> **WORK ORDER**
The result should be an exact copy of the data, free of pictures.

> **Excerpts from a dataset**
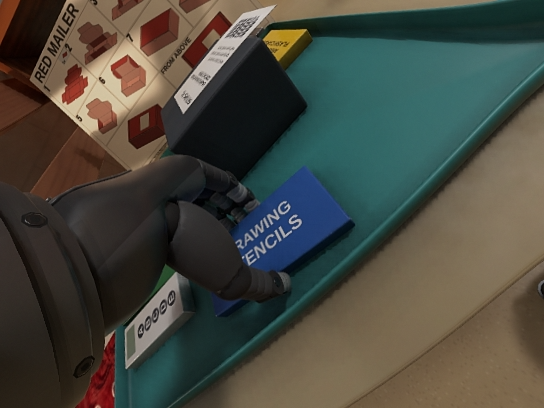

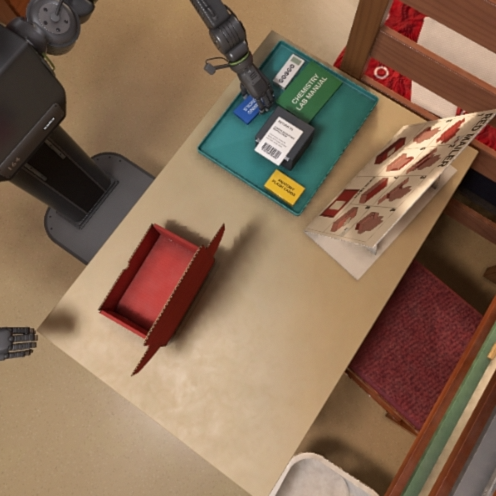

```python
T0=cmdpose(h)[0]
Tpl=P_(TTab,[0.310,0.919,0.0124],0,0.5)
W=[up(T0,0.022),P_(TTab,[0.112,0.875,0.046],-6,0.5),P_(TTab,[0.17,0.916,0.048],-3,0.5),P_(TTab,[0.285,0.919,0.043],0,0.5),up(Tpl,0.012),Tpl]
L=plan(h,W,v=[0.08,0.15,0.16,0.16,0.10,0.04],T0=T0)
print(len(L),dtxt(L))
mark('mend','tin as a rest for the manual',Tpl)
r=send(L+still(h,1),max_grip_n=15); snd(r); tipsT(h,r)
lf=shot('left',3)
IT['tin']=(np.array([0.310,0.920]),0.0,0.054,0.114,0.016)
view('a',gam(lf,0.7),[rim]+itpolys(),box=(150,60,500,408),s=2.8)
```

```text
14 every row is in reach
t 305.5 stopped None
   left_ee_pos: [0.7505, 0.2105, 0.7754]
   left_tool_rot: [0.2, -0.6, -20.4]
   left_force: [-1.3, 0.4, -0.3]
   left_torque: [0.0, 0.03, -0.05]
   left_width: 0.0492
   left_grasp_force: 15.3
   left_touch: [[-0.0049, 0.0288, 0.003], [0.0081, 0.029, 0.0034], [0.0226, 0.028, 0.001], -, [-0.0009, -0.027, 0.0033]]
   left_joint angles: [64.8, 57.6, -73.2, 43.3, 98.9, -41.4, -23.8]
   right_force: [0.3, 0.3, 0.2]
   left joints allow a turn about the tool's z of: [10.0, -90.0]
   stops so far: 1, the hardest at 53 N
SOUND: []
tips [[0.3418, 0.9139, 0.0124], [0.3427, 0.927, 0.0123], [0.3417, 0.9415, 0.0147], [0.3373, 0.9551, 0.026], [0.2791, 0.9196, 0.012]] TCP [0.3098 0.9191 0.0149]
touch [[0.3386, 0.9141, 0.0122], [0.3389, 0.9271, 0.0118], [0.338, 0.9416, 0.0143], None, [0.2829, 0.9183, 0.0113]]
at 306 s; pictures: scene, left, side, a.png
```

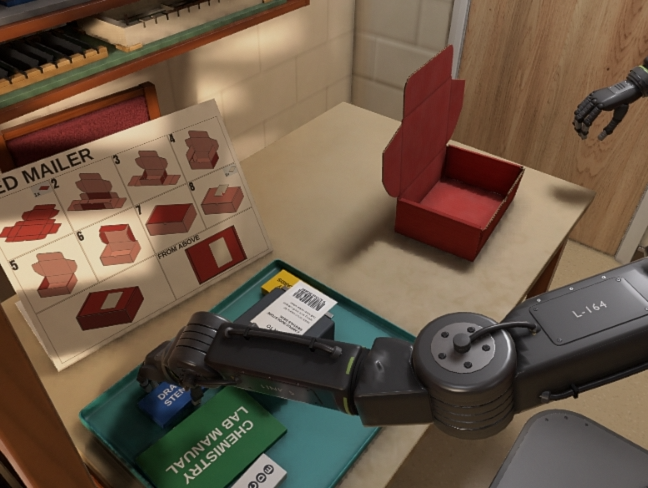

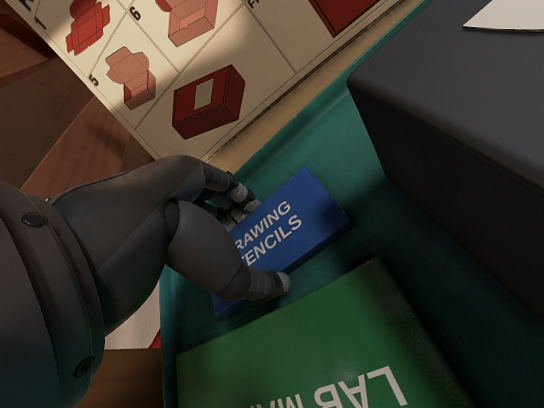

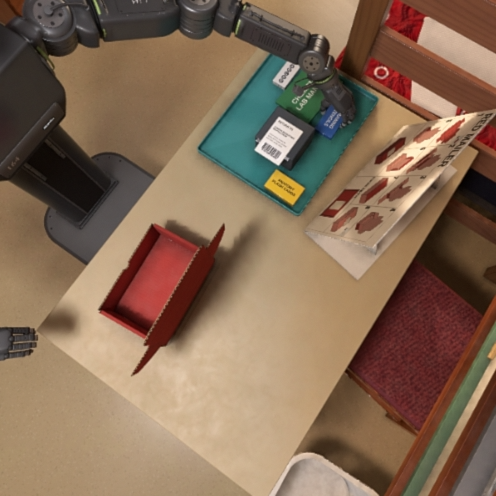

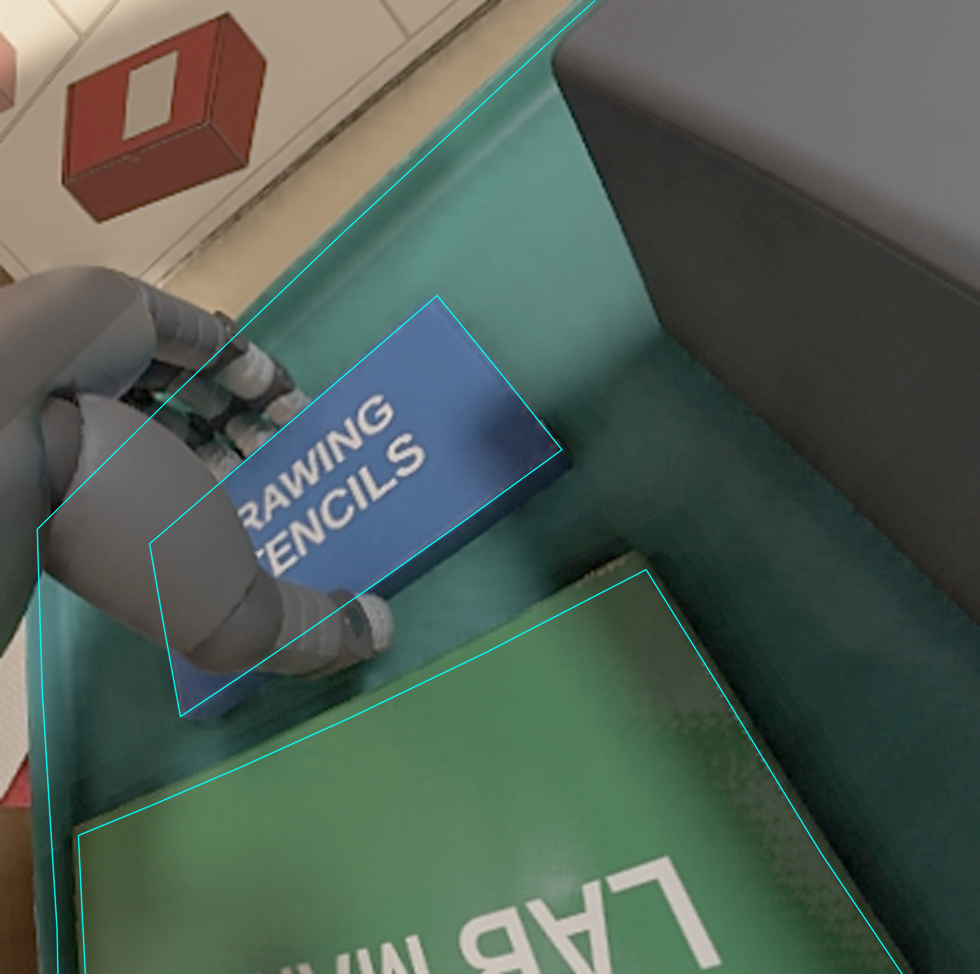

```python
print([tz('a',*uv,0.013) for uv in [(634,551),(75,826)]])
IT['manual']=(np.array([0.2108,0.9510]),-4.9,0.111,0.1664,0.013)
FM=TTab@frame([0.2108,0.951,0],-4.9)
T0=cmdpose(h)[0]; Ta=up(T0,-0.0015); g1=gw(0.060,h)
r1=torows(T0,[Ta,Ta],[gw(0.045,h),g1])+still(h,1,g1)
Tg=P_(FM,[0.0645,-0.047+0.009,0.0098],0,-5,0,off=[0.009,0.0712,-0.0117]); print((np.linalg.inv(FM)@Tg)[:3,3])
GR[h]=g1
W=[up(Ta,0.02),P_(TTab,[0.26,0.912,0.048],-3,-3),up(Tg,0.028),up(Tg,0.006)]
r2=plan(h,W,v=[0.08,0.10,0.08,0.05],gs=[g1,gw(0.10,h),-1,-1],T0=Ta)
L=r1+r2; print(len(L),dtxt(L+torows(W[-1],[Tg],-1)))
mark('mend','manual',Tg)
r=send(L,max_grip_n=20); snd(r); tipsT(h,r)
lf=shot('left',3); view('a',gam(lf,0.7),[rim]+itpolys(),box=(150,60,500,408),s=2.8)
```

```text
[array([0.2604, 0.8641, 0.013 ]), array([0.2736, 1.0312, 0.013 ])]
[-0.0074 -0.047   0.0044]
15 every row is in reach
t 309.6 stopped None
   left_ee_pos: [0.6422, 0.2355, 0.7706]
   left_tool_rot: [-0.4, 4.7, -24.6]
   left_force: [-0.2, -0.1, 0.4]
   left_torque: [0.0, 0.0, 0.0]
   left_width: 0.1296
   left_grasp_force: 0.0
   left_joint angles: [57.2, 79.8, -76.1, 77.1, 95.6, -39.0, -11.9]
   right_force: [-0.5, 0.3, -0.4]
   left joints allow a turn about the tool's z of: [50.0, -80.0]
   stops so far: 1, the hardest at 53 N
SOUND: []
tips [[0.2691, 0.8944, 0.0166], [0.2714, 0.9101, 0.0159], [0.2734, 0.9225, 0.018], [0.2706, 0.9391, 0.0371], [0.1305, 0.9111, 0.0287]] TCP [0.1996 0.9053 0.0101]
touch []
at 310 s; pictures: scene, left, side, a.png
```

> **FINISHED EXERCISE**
```python
T0=cmdpose(h)[0]
Tpl=P_(TTab,[0.310,0.919,0.0124],0,0.5)
W=[up(T0,0.022),P_(TTab,[0.112,0.875,0.046],-6,0.5),P_(TTab,[0.17,0.916,0.048],-3,0.5),P_(TTab,[0.285,0.919,0.043],0,0.5),up(Tpl,0.012),Tpl]
L=plan(h,W,v=[0.08,0.15,0.16,0.16,0.10,0.04],T0=T0)
print(len(L),dtxt(L))
mark('mend','tin as a rest for the manual',Tpl)
r=send(L+still(h,1),max_grip_n=15); snd(r); tipsT(h,r)
lf=shot('left',3)
IT['tin']=(np.array([0.310,0.920]),0.0,0.054,0.114,0.016)
view('a',gam(lf,0.7),[rim]+itpolys(),box=(150,60,500,408),s=2.8)
```

```text
14 every row is in reach
t 305.5 stopped None
   left_ee_pos: [0.7505, 0.2105, 0.7754]
   left_tool_rot: [0.2, -0.6, -20.4]
   left_force: [-1.3, 0.4, -0.3]
   left_torque: [0.0, 0.03, -0.05]
   left_width: 0.0492
   left_grasp_force: 15.3
   left_touch: [[-0.0049, 0.0288, 0.003], [0.0081, 0.029, 0.0034], [0.0226, 0.028, 0.001], -, [-0.0009, -0.027, 0.0033]]
   left_joint angles: [64.8, 57.6, -73.2, 43.3, 98.9, -41.4, -23.8]
   right_force: [0.3, 0.3, 0.2]
   left joints allow a turn about the tool's z of: [10.0, -90.0]
   stops so far: 1, the hardest at 53 N
SOUND: []
tips [[0.3418, 0.9139, 0.0124], [0.3427, 0.927, 0.0123], [0.3417, 0.9415, 0.0147], [0.3373, 0.9551, 0.026], [0.2791, 0.9196, 0.012]] TCP [0.3098 0.9191 0.0149]
touch [[0.3386, 0.9141, 0.0122], [0.3389, 0.9271, 0.0118], [0.338, 0.9416, 0.0143], None, [0.2829, 0.9183, 0.0113]]
at 306 s; pictures: scene, left, side, a.png
```





```python
print([tz('a',*uv,0.013) for uv in [(634,551),(75,826)]])
IT['manual']=(np.array([0.2108,0.9510]),-4.9,0.111,0.1664,0.013)
FM=TTab@frame([0.2108,0.951,0],-4.9)
T0=cmdpose(h)[0]; Ta=up(T0,-0.0015); g1=gw(0.060,h)
r1=torows(T0,[Ta,Ta],[gw(0.045,h),g1])+still(h,1,g1)
Tg=P_(FM,[0.0645,-0.047+0.009,0.0098],0,-5,0,off=[0.009,0.0712,-0.0117]); print((np.linalg.inv(FM)@Tg)[:3,3])
GR[h]=g1
W=[up(Ta,0.02),P_(TTab,[0.26,0.912,0.048],-3,-3),up(Tg,0.028),up(Tg,0.006)]
r2=plan(h,W,v=[0.08,0.10,0.08,0.05],gs=[g1,gw(0.10,h),-1,-1],T0=Ta)
L=r1+r2; print(len(L),dtxt(L+torows(W[-1],[Tg],-1)))
mark('mend','manual',Tg)
r=send(L,max_grip_n=20); snd(r); tipsT(h,r)
lf=shot('left',3); view('a',gam(lf,0.7),[rim]+itpolys(),box=(150,60,500,408),s=2.8)
```

```text
[array([0.2604, 0.8641, 0.013 ]), array([0.2736, 1.0312, 0.013 ])]
[-0.0074 -0.047   0.0044]
15 every row is in reach
t 309.6 stopped None
   left_ee_pos: [0.6422, 0.2355, 0.7706]
   left_tool_rot: [-0.4, 4.7, -24.6]
   left_force: [-0.2, -0.1, 0.4]
   left_torque: [0.0, 0.0, 0.0]
   left_width: 0.1296
   left_grasp_force: 0.0
   left_joint angles: [57.2, 79.8, -76.1, 77.1, 95.6, -39.0, -11.9]
   right_force: [-0.5, 0.3, -0.4]
   left joints allow a turn about the tool's z of: [50.0, -80.0]
   stops so far: 1, the hardest at 53 N
SOUND: []
tips [[0.2691, 0.8944, 0.0166], [0.2714, 0.9101, 0.0159], [0.2734, 0.9225, 0.018], [0.2706, 0.9391, 0.0371], [0.1305, 0.9111, 0.0287]] TCP [0.1996 0.9053 0.0101]
touch []
at 310 s; pictures: scene, left, side, a.png
```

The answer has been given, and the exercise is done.